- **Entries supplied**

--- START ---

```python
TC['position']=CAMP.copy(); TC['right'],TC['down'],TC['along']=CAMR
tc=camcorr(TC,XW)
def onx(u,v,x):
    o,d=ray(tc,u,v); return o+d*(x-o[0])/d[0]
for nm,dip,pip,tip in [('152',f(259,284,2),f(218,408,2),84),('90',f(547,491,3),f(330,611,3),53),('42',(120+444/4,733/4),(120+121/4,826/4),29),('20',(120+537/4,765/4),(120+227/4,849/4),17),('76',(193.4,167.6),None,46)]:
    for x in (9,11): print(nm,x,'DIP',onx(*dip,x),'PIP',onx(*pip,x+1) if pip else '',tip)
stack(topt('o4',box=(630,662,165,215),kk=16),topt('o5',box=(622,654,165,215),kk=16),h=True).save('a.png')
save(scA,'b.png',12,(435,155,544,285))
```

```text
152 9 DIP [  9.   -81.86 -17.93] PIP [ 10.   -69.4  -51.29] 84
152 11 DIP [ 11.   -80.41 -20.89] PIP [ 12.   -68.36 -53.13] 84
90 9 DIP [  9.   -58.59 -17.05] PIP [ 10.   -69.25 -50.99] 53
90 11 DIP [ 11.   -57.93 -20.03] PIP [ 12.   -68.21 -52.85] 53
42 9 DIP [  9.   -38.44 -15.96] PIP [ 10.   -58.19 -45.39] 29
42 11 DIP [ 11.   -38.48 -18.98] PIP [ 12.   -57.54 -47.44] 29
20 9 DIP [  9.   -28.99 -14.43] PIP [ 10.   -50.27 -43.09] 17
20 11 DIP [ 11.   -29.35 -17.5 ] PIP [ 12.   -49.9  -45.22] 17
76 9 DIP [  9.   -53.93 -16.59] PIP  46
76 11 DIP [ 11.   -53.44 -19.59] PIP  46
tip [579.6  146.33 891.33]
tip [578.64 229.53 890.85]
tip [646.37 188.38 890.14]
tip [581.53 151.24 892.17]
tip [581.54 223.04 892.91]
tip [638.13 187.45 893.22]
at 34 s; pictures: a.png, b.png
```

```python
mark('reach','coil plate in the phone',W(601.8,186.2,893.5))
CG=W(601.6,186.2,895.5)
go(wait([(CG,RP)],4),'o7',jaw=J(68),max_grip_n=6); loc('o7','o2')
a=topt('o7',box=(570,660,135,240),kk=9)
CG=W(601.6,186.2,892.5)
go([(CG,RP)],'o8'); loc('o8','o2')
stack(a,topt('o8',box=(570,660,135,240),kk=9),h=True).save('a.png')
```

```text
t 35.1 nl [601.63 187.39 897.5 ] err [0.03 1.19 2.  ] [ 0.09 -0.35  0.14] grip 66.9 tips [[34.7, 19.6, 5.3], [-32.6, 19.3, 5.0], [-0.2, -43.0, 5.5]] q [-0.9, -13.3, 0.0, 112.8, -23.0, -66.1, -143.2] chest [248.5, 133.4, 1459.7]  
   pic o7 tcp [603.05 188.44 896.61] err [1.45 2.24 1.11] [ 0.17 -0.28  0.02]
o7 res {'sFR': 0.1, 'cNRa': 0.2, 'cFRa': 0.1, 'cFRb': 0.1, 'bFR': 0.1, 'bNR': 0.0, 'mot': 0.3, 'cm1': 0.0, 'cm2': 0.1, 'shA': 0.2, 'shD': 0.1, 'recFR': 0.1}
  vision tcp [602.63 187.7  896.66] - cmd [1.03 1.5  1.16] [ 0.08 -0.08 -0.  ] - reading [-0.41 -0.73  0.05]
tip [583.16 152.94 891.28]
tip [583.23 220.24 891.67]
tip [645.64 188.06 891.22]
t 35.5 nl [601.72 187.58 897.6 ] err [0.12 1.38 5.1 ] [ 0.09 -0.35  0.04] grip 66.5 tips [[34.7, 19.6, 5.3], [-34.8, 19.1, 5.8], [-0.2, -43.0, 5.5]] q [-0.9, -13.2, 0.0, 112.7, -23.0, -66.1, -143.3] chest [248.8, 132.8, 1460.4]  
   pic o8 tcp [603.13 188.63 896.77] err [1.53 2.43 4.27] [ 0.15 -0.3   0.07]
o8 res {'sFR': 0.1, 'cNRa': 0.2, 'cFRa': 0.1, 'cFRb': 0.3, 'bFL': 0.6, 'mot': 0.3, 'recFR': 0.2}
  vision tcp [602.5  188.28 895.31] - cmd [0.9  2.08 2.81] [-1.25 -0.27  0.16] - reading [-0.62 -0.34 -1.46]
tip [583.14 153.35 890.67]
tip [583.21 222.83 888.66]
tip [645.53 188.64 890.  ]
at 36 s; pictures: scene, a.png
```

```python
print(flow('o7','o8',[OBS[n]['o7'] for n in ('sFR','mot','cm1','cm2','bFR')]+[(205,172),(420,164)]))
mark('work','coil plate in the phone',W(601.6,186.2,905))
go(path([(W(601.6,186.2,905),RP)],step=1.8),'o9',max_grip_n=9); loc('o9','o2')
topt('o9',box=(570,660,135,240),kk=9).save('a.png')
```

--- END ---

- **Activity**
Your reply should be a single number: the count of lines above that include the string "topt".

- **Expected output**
4